Sirius said in an announcement on Tuesday that, due to unfavourable global market conditions and uncertainty around Brexit and UK politics, it was cancelling its US$500mln bond issue is cancelled and would return US$400mln of previously raised funds will be returned, meaning it would not be able to secure an agreed US$2.5bn revolving credit facility (RCF) from JP Morgan.
“Although the share price has taken a beating on today’s news, it isn’t game over for Sirius and its shareholders,” said analyst Russ Mould at AJ Bell.
“The miner has a few options to try and salvage the project.”
With £180mln of unrestricted cash reserves as of 31 August, of which £117mln was uncommitted, Sirius said it has sufficient cash to explore alternative financing solutions over the next six months.

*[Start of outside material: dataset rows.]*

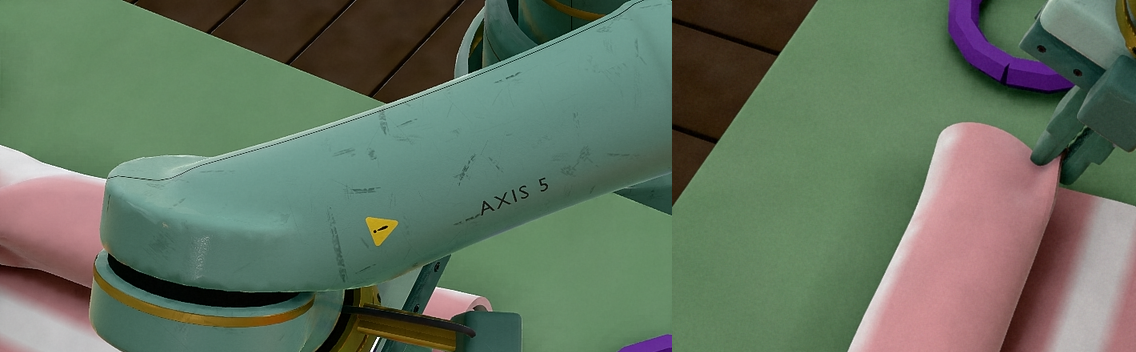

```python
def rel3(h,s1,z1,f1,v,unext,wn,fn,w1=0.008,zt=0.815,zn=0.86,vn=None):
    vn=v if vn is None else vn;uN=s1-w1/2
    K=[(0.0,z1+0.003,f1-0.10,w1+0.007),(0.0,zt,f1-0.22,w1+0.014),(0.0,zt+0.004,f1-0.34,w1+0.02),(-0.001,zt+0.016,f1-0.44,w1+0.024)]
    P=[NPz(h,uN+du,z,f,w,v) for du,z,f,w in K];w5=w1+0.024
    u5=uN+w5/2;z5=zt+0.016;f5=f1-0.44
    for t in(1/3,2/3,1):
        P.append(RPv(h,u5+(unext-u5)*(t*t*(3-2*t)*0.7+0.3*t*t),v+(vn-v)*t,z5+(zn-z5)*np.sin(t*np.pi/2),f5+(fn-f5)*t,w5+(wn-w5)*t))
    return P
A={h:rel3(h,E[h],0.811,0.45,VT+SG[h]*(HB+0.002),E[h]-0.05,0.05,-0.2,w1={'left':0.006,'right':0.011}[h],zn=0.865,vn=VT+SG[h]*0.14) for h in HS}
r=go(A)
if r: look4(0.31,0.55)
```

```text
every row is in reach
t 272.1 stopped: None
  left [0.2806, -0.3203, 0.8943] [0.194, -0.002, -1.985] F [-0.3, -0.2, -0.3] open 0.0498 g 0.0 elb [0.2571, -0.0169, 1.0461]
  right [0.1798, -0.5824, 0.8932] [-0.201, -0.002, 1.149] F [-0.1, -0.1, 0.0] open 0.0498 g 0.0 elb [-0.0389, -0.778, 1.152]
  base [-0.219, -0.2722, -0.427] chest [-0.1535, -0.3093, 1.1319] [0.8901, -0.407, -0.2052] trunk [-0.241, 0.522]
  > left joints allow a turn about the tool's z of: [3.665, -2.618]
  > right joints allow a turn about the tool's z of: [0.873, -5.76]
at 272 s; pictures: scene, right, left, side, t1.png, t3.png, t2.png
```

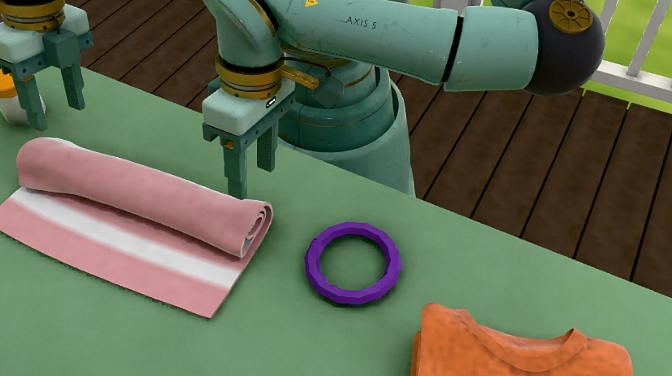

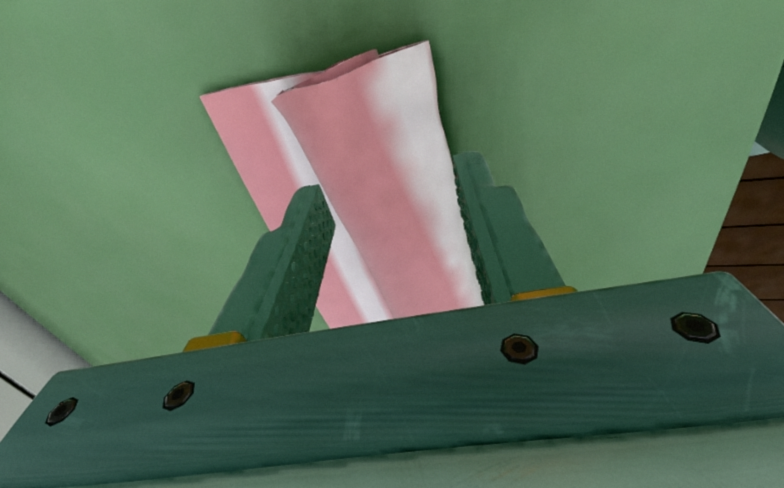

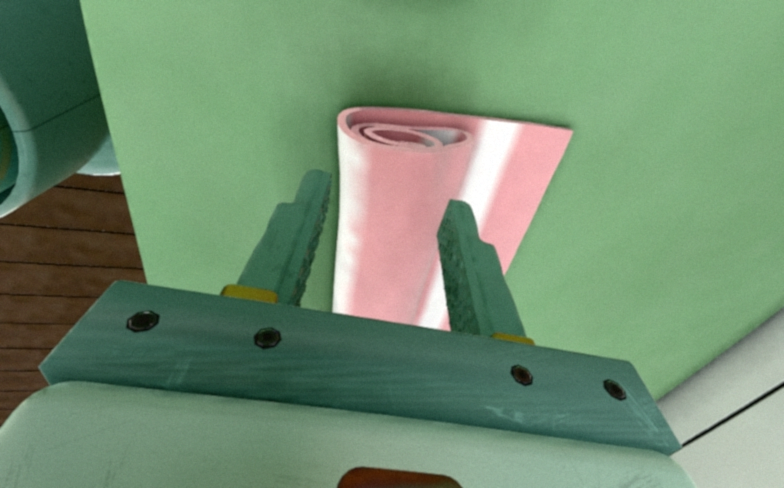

It will reduce the pace of development at its Woodsmith project to “preserve the most value”.
Strategic review options
House broker Shore Capital suggested that alternative solutions could potentially include teaming up with a strategic partner.

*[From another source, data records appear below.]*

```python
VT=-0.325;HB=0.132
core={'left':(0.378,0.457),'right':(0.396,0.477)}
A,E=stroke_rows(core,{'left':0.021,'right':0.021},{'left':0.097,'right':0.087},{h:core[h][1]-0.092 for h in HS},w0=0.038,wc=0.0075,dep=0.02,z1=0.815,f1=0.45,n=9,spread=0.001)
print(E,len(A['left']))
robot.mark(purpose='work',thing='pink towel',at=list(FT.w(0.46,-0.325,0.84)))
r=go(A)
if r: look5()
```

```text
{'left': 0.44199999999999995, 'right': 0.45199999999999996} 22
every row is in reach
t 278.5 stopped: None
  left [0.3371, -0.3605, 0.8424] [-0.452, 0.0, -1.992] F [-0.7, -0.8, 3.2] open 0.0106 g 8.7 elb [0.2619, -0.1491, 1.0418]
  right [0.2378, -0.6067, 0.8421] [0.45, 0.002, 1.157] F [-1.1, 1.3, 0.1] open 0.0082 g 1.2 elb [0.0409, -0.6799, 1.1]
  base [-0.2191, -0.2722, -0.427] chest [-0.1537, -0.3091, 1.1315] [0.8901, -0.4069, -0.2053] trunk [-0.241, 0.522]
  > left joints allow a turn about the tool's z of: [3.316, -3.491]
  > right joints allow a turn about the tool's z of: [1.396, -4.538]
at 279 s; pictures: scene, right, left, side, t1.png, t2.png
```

A new strategic investor could theoretically provide cash upfront in exchange for a stake in the business but due to the company’s need was likely to be on unfavourable terms.
With the lack of appetite for its bonds more a function of project-specific risks, market conditions or a combination of both, fellow house broker Liberum said the result was that “a capital markets led financing solution seems unlikely, leaving the only feasible financing options being via government-guaranteed bonds or a strategic investor with a balance sheet”.

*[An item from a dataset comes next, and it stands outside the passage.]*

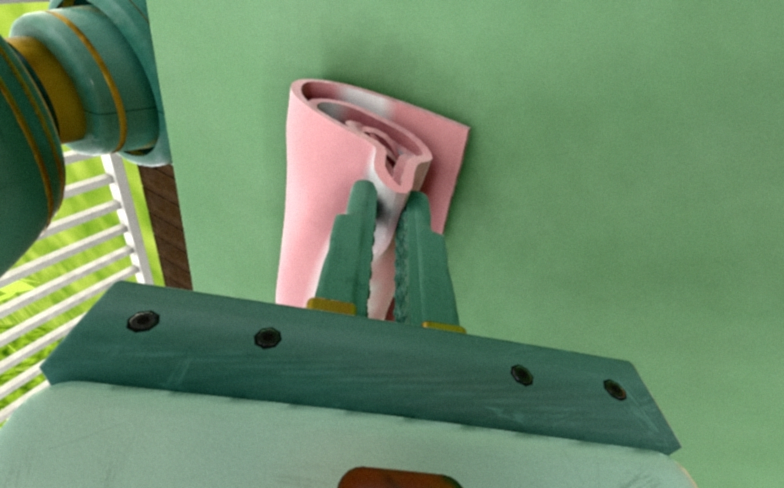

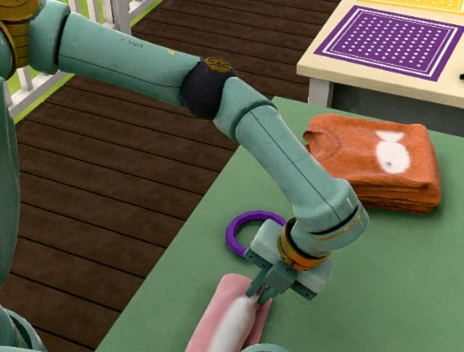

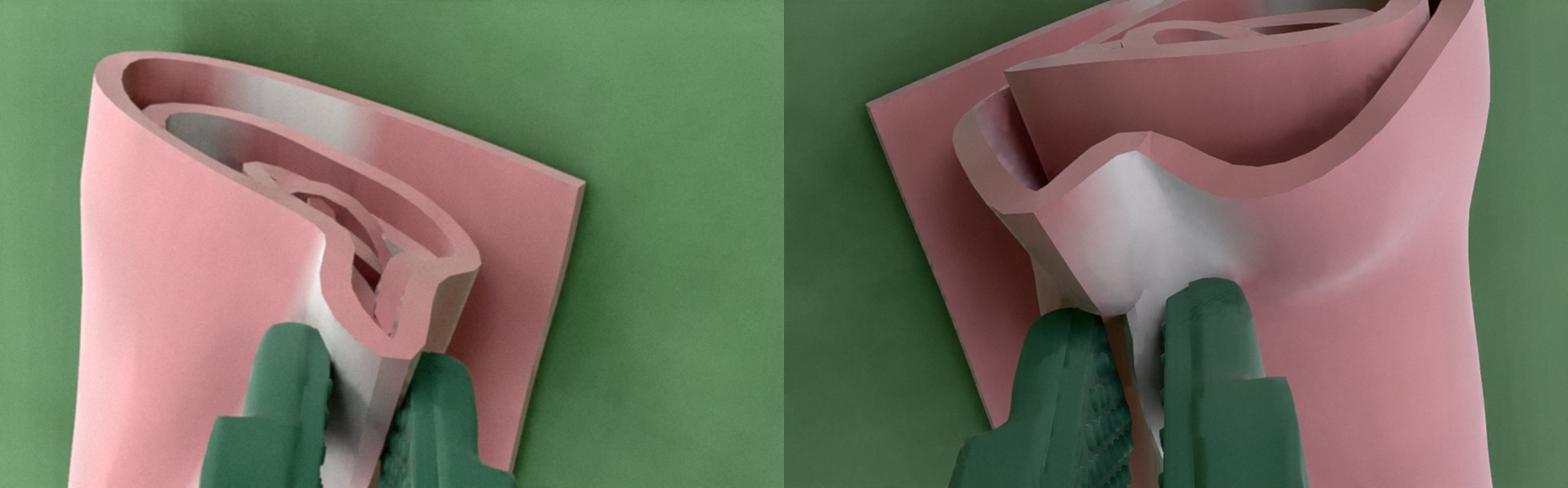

Other options could include optimising the development plan, revising the development plan and finding alternative financing arrangement.
Government says no
Despite positive noises from Theresa May’s government, support was not forthcoming from Boris Johnson’s regime.
ShoreCap noted that Sirius requested a commitment to enable the issue of up to US$1bn of guaranteed bonds, where the UK government would provide a guarantee, not actual funding in the event the company was unable to issue unguaranteed bonds for the JP Morgan facility.
Analysts noted that the government refused even in spite of Sirius proposing that any such bonds would “only be issued after at least 18 more months’ development activity (to reduce execution risks) and up to an additional US$2bn having already been invested in the project”.
Mould said it was “disappointing to see the UK Government refuse to support the company when you consider that Sirius believes it can generate £100bn for the UK economy over the next 50 years should the mine become operational”.
It also seems that market conditions made JP Morgan less than flexible, with ShoreCap noting that feedback from investors suggested the offering could succeed if equity-linked warrants were included in the offering.
“The stumbling block was that one of the conditions of the US$2.5bn RCF stipulates a maximum all-in effective yield for the IBs of 15% - which would be exceeded by the expected returns of the warrants.
“Sirius therefore requested a waiver of this condition, but JP Morgan declined to play ball.”
Woodsmith project costs
Grasping at straws perhaps, but analysts at JP Morgan and ShoreCap both identified some potential cost optimisations to the project development plan if the project can be rescued.
In particular, ShoreCap noted that tunnelling rates have been faster than expected, already hitting the target of an average 17 metres per day and with a fastest rate achieved of 29.5 metres per day, despite the current ground being relatively difficult.
This potentially removes the need for a tunnel boring machine at Lockwood Beck and offers the potential to use the machine's mucking system to transport up to 6m tonnes per year of polyhalite during tunnel fitout, which would accelerate commercial production.
In conclusion, JP Morgan warned of "two significant risks to equity ownership" going forward.
"Firstly, the market will clearly price in either further equity calls from investors and/or reduction in ownership via a strategic sell-down in the asset base (at a discount to NPV)."
Secondly, the project metrics used to underpin valuation models, such as when first potash will be mined and the levels of operating costs, are all subject to change, which means there are "inherent risks" with calculating a valuation for Sirius based on future expected cashflows.